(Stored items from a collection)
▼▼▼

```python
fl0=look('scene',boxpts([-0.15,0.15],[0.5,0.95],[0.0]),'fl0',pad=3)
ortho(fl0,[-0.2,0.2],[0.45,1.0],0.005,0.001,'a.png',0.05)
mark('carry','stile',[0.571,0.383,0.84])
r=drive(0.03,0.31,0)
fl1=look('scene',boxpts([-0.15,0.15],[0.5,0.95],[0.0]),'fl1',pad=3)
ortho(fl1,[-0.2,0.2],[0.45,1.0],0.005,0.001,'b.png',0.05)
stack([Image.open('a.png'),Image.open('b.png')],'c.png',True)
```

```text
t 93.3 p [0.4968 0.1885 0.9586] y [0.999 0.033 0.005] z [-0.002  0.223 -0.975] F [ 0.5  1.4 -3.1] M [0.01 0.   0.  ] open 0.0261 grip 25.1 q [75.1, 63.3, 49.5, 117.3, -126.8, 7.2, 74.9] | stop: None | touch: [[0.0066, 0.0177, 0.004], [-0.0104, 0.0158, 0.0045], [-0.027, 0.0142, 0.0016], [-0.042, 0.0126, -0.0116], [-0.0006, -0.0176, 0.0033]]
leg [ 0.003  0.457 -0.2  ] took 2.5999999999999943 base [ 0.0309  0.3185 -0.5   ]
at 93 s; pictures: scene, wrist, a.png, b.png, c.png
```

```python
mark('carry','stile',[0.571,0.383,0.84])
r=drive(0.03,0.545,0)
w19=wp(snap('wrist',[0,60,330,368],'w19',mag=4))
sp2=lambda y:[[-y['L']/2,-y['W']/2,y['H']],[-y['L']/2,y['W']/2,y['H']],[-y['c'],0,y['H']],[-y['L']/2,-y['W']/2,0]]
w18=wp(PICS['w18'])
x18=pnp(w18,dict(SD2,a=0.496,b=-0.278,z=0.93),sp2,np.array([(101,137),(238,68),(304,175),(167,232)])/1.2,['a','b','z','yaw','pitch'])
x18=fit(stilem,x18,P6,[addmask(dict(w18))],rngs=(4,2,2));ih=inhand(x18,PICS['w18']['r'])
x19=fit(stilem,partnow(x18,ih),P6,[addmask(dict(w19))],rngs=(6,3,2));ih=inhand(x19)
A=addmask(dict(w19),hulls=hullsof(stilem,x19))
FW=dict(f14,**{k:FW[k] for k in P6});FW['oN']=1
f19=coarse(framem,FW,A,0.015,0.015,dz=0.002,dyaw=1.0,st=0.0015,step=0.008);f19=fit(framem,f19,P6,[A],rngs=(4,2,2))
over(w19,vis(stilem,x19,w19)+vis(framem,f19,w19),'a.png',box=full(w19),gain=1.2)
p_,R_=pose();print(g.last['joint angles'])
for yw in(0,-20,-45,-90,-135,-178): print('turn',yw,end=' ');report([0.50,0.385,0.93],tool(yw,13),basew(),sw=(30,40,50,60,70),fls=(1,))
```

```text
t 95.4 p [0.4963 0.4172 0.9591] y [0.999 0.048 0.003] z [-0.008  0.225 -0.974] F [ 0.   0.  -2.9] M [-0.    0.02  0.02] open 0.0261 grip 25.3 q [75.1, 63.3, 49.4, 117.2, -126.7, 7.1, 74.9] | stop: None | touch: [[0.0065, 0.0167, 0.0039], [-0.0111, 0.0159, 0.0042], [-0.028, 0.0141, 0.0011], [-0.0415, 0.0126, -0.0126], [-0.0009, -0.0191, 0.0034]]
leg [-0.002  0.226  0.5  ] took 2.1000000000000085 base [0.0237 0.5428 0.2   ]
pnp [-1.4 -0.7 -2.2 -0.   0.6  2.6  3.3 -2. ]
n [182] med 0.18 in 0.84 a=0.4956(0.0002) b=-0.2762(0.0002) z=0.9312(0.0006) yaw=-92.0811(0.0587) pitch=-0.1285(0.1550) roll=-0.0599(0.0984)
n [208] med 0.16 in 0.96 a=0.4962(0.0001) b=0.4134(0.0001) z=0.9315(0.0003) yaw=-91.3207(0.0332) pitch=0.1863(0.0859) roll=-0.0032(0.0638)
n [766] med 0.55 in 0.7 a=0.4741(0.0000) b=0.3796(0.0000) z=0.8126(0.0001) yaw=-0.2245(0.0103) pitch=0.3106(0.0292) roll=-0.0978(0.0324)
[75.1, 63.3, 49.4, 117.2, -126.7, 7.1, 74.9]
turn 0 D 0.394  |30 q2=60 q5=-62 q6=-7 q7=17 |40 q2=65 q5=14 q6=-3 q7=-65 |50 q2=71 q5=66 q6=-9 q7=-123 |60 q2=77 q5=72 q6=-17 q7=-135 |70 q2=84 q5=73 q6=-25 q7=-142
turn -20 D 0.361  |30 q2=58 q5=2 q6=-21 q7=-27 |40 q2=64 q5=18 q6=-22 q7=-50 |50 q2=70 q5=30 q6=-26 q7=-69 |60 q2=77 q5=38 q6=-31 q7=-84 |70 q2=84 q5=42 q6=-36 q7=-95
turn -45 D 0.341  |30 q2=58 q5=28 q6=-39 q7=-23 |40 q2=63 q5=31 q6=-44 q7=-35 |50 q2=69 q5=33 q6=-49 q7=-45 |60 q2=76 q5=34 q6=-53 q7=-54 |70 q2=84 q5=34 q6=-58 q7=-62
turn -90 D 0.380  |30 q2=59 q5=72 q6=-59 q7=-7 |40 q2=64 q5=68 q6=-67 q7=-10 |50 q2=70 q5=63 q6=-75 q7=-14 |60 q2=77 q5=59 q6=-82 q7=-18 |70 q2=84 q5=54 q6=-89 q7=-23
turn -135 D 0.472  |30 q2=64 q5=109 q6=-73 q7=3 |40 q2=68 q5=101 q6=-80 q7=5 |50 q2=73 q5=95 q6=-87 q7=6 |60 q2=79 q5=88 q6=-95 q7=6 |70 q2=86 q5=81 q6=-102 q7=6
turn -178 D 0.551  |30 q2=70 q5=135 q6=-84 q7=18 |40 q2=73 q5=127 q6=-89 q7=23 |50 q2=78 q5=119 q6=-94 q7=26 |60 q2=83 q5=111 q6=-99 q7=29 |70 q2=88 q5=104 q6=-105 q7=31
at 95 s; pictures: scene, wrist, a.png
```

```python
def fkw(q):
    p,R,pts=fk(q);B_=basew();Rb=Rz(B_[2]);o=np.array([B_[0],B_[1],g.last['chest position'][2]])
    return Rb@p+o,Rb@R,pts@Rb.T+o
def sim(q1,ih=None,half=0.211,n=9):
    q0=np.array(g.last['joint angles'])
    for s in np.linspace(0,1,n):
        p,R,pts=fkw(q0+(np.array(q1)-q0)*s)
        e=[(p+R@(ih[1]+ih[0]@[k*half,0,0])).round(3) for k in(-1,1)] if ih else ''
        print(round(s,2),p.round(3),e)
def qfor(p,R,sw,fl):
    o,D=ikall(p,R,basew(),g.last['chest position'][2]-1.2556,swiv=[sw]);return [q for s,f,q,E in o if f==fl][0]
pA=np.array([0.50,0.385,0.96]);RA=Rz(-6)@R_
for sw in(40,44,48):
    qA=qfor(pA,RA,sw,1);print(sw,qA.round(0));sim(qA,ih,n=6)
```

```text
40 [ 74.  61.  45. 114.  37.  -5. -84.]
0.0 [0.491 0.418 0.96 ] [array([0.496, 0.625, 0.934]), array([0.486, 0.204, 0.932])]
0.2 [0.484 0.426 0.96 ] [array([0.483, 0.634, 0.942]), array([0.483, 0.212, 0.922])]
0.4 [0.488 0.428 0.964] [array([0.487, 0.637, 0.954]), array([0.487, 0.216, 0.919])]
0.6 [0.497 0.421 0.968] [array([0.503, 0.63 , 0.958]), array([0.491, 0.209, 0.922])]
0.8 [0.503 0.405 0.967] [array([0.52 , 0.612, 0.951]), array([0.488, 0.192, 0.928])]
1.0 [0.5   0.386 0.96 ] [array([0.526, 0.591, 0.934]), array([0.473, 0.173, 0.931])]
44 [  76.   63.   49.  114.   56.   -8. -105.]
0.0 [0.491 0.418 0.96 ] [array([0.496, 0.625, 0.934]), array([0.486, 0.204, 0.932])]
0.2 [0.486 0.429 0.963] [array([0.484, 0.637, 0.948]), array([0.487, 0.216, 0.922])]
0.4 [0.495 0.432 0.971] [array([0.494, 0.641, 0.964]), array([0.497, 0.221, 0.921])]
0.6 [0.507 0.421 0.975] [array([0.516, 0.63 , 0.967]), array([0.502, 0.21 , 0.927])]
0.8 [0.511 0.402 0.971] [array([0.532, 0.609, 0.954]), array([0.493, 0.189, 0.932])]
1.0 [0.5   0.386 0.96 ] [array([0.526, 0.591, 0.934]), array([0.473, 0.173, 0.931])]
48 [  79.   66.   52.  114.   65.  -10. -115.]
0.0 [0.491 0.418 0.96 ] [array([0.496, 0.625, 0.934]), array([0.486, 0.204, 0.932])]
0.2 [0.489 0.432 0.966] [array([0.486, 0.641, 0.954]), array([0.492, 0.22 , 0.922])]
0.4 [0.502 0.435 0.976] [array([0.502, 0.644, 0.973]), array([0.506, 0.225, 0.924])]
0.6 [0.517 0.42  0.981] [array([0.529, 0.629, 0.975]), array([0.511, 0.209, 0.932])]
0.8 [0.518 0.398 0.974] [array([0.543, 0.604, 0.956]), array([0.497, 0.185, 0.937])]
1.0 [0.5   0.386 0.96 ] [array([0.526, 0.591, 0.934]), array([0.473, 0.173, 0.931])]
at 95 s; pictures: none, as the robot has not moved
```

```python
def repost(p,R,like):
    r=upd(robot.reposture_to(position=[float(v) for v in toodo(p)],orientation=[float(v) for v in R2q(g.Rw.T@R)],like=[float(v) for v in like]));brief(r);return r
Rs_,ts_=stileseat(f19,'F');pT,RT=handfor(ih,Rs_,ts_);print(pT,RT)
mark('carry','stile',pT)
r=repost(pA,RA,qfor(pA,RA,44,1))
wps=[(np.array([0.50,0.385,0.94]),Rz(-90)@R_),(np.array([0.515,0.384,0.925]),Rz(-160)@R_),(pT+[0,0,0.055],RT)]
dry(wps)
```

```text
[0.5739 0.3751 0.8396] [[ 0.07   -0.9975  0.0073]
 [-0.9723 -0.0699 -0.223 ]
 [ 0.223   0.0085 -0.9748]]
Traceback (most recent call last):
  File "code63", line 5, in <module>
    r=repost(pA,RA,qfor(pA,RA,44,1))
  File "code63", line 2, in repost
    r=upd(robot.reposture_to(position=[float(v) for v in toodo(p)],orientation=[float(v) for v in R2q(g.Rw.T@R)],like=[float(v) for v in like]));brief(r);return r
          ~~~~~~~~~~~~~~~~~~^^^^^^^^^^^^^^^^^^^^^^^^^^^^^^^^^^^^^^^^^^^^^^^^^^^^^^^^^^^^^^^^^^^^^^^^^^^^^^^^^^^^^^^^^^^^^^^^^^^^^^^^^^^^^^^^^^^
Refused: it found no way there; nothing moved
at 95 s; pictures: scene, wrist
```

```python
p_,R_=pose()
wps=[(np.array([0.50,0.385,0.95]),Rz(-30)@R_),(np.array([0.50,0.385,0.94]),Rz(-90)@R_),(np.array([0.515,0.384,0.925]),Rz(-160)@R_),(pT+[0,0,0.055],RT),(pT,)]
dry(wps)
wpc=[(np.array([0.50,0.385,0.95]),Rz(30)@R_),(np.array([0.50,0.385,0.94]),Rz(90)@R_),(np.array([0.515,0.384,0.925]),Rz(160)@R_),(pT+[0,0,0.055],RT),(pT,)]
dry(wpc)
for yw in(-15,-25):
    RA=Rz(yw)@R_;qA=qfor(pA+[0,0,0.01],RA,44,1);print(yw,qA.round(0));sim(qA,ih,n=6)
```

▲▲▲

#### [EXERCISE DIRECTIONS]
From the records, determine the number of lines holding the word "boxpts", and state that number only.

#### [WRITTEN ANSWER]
2